Lately I have been overwhelmed with God's abundant love. I feel Him with me everywhere. I know relationships should never be based on feeling, but sometimes it's what I need. I truly believe for the first time, I'm starting to truly discover the Father's heart. I don't know, it's not really what I'm going to talk about through the rest of this post, but I just thought I'd share. :)
I was talking to the wisest woman I know this morning (my mom) and was telling her about some pretty exciting things that have entered my life over the last few weeks. Recently I had been feeling a little guilty for getting "out of the swing of things" over the last year or so. Meaning I wasn't as involved in church or with my friends from campus ministry. I tend to seclude myself when something is either not right or change is occurring. Mom really challenged me not to be bitter about the last year. Bitterness is something that I struggle with from time to time and praise God that He is helping me break free of that. She made a really good point to me while I was sitting in my car talking to her, (yes I sit in my car and talk on the phone, whether I'm driving or not), she challenged me to look back on the last year and see how my heart had changed. I've been sitting here for quite a while listing out things about me that are different. I was surprised at how many things are different! I won't share all of them, but there are a few in particular that I will write about.

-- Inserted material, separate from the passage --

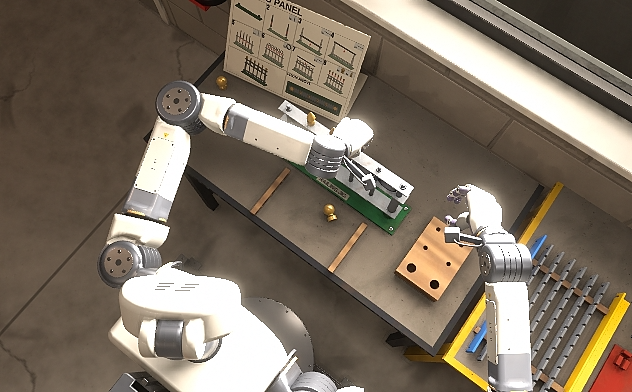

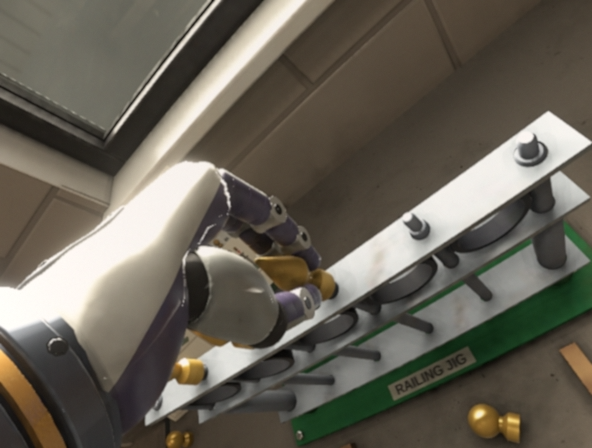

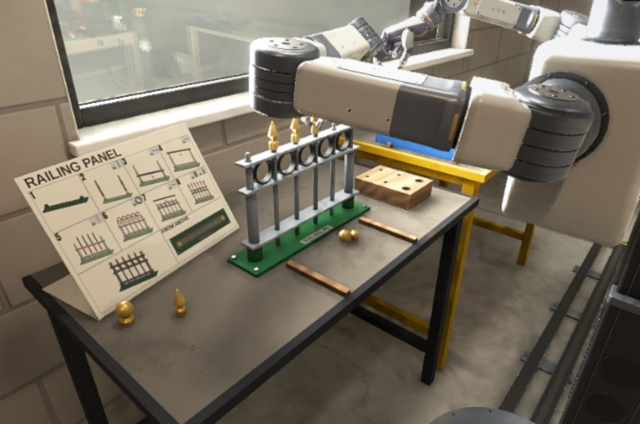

The biggest one is that a year ago, I thought I knew what I wanted in a spouse. Good gosh, looking back it's almost sickening with how shallow it was. It was based off pretty much looks, strength and career. Of course loving Jesus was on the list, but that was it. "Loving Jesus." There are many people that say they "love Jesus." God has taught me that there are greater things than that. I have gotten to the point (finally!!) where I'm just like, "God, take it." He really does know what He's doing. He has blown my mind these past few weeks with the little reminders of how He does have the perfect plan, and person, for me. I mean honestly, it's great if you're a gym rat and can tell me who won the super bowl 11 years ago, but in the long run who cares?! If I'm going to spend the rest of my life with somebody, the shallow things I wanted shouldn't even be close to the top of my list. Heck, I've pretty much eliminated them. So yes, that was a big one. God kindly showed me His heart during the little bit of struggle that I went through. He wants me to be cherished and challenged. I think a lot of girls feel unworthy of a man who values her heart and challenges her to fall more in love with Christ daily. I did for a while, but now I realize that God's desire is for us to be cherished and challenged in every way, because He cherishes us. :)

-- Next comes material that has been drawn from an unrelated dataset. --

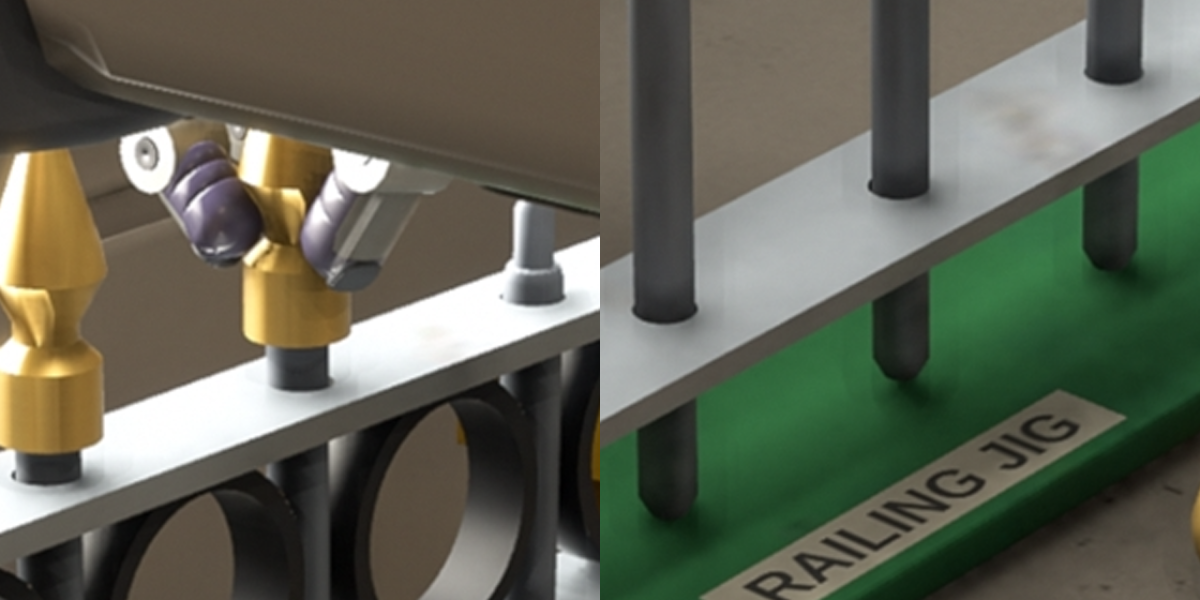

I was reminded of a really cool thing about God. He is my friend. :) "For since our friendship with God was restored by the death of his Son while we were still his enemies, we will certainly be saved through the life of his Son." Romans 5:10 (NLT)
I'm starting to realize what it means to be God's friend. Yes, God has authority over our lives and we should obey Him but He is also our friend. He wants to hang out just like somebody would hang out with their best friend. So, recently I've had some pretty humorous conversations with God. It's neat to step out of the box that we have always put God in and see Him for who He really is.
I guess at the beginning when I said the Father's Heart really wasn't what I was going to talk about, I was lying. My bad. That's exactly what I just talked about. :)
On a completely different note: I finally gave in and paid 50 bucks for a group fitness class at the gym. I'm one of those people that doesn't play around with money. Actually one of my worst faults is being too tight with money. You better believe that I am going to get every dime I possibly can out of this pass. I've had it for three days. Oh. My. Gosh. Just when I had confidence in "being in shape," I got pushed right back down! haha! :) It's been fun! I have learned a few things over the last 3 days of first experiences with group fitness:
1. It is possible to be so sore that you feel like your muscles are going to snap like rubber bands.
2. Step Aerobics is from the devil.
3. 8 minute abs is a walk in the park compared to the size 2 lady with the microphone up front.
4. Moving around vigorously for 50 minutes is a lot harder than it sounds.
5. I am out of shape.
Oh yes, one more thing. PACKERS WON THE SUPER BOWL!!! I called it since the playoffs started! It's all because 2 former Pirates are on the team. Ok, it not really, but I'm still extra proud! :)
Maybe next year my Panthers will finally win it.... :D
2 comments:
Sarah, You have such a beautiful heart. I am reminded of Job 32:8-9, "But there is a spirit within people, the breath of the Almighty within them, that makes them intelligent. Sometimes the elders are not wise." Next to that I wrote "It's God's Spirit and our capacity to receive and be instructed by it that makes us wise - not our age." You got it goin' on, girl!
p.s. I thought of you when I saw this today.
http://www.susiedavis.org/2011/02/everyday-beauty/
Thanks so much for your encouragement! You'll never know how much it means to me! :) Sorry it took so long to reply, I thought I had already commented!